This Act establishes a federal tax credit for contributions to high-performing or expanding charter school organizations, subject to annual national and state caps.
Tim Scott
Senator
SC
The High-Quality Charter Schools Act establishes a new federal tax credit for individuals who donate to eligible, high-performing charter school organizations for expansion purposes. This section sets an annual national cap of $5 billion on these credits, distributed via state allocations and a national pool on a first-come, first-served basis. Furthermore, the bill imposes penalties on recipient organizations that fail to spend these qualified contributions within a five-year period. Finally, the Act ensures that participation in this program does not compromise the organizational autonomy of the charter schools involved.
This bill, the High-Quality Charter Schools Act, creates a massive new incentive for private donations to specific charter schools. Starting in 2026, it offers individual taxpayers a federal tax credit equal to 75 percent of the money or securities they donate to an “eligible charter school organization.” This credit is capped annually at the greater of $5,000 or 10% of your adjusted gross income (SEC. 2).
To qualify for this generous tax break, the receiving organization has to be either a charter school that has already received a federal expansion grant or one that ranks in the top 10 percent of charter schools in its state based on student performance. Essentially, this isn't funding for just any charter school; it’s a targeted subsidy for the high-fliers looking to expand (SEC. 2).
Here’s the catch that makes this less of a sure thing and more of a race: The total amount of these tax credits claimed nationwide is capped at $5 billion every single year, starting in 2026 (SEC. 4). This is a hard limit. The bill sets aside $10 million for every state first, and the rest goes into a national pool.
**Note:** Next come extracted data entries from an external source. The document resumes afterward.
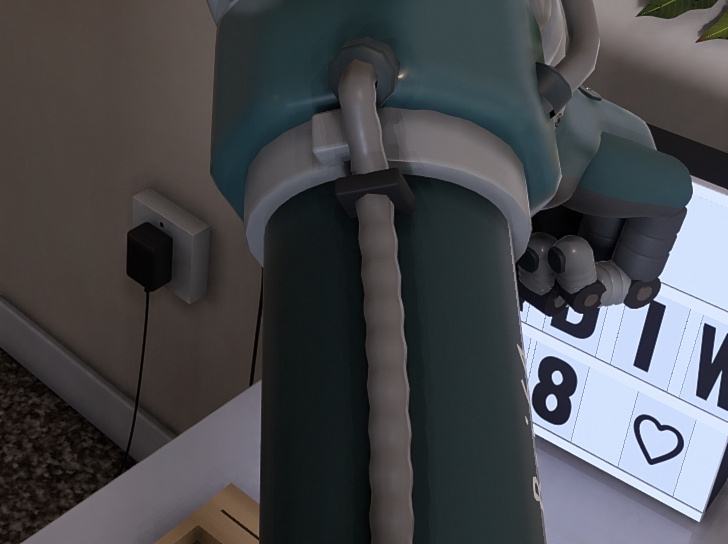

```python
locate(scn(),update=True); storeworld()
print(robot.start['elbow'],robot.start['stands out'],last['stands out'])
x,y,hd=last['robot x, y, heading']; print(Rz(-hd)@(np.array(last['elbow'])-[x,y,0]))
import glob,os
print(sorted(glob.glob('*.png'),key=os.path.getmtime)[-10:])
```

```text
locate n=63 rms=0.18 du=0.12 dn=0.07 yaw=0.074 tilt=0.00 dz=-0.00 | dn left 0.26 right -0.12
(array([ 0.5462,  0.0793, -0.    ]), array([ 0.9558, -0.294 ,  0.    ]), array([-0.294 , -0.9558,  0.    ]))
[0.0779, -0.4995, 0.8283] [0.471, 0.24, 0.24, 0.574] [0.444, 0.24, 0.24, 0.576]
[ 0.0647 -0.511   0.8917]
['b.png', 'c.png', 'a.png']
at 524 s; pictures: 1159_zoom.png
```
Once the $5 billion is claimed, the benefit is gone for the year.
And how do they decide who gets the credit? It’s strictly first-come, first-served. The date you make the donation is your place in line, not the date you file your taxes. The Treasury Secretary is required to set up a system to track this volume in real time (SEC. 4). For busy, everyday people, this means that if you make a contribution late in the year, you might miss out on the 75% credit because the national cap has already been hit by earlier, potentially larger, donors. You’d still have donated the money, but you wouldn't get the huge tax break you were counting on.
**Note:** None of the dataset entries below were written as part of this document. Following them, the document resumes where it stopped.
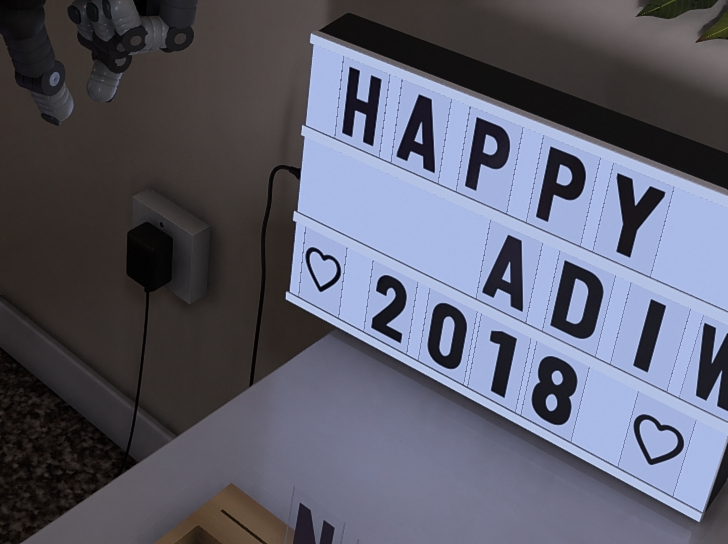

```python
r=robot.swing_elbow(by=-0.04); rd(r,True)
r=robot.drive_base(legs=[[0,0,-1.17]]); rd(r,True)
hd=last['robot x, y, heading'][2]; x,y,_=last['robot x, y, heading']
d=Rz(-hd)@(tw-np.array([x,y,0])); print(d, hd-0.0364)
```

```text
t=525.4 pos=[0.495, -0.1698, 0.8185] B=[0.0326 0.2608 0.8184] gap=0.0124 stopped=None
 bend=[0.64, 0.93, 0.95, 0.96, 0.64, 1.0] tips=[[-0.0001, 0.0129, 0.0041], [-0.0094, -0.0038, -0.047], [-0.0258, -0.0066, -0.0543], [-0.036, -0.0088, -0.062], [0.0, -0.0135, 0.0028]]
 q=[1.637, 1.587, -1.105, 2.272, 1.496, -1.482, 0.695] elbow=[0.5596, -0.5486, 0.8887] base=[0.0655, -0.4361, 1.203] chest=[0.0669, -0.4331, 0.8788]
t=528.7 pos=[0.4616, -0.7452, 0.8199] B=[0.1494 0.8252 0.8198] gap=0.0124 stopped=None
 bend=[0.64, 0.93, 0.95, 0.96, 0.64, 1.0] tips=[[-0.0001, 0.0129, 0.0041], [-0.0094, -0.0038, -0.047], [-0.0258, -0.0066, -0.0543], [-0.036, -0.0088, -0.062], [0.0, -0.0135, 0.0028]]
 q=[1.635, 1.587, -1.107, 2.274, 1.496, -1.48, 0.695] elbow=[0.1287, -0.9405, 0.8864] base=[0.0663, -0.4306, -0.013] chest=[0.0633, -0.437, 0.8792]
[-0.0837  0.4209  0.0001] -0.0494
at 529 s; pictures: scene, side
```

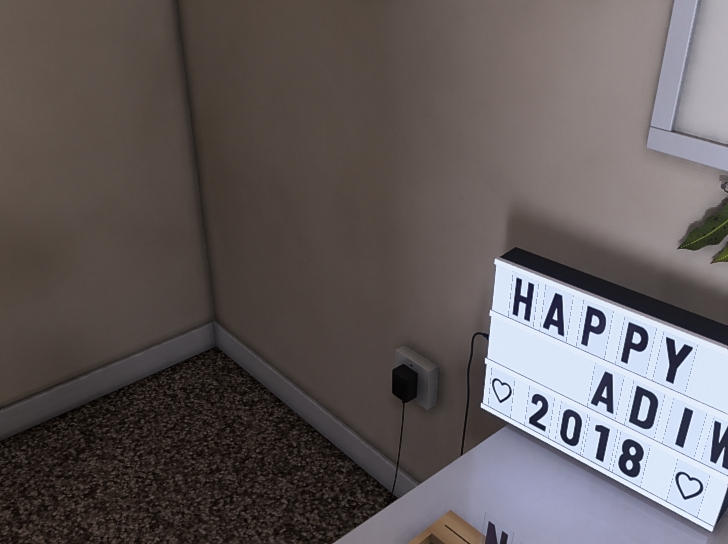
For the charter school organizations receiving this money, the bill introduces a strict spending clock. They must spend 100% of the qualified contributions they receive within five years of getting them (SEC. 3). For example, money received in 2026 must be spent by the start of 2031. They can carry over up to 15% to the next year, and they can subtract up to 10% for administrative costs.
If a school fails to spend the required amount in time, the penalty is direct: they lose the ability to receive new contributions that qualify for the tax credit for the entire following year (SEC. 3). This creates a strong incentive for these organizations to move quickly on expansion projects, construction, or curriculum development, rather than letting the money sit in accounts. This is a good guardrail against organizations stockpiling subsidized funds.
One key provision emphasizes that a school’s participation in this program cannot be interpreted as making them a government entity, ensuring they retain maximum organizational and parental autonomy (SEC. 5). This means schools get the benefit of the federal tax subsidy—a huge influx of private cash—without the typical strings or oversight that often come with federal funding.
Finally, a note for anyone considering this tax break: you cannot double-dip. If you claim the 75% credit under this new law, you cannot also claim that same donation as a regular charitable deduction on your income taxes (SEC. 2). It’s an either/or situation, but given that the new credit is 75%, most donors will likely opt for this new, more lucrative option.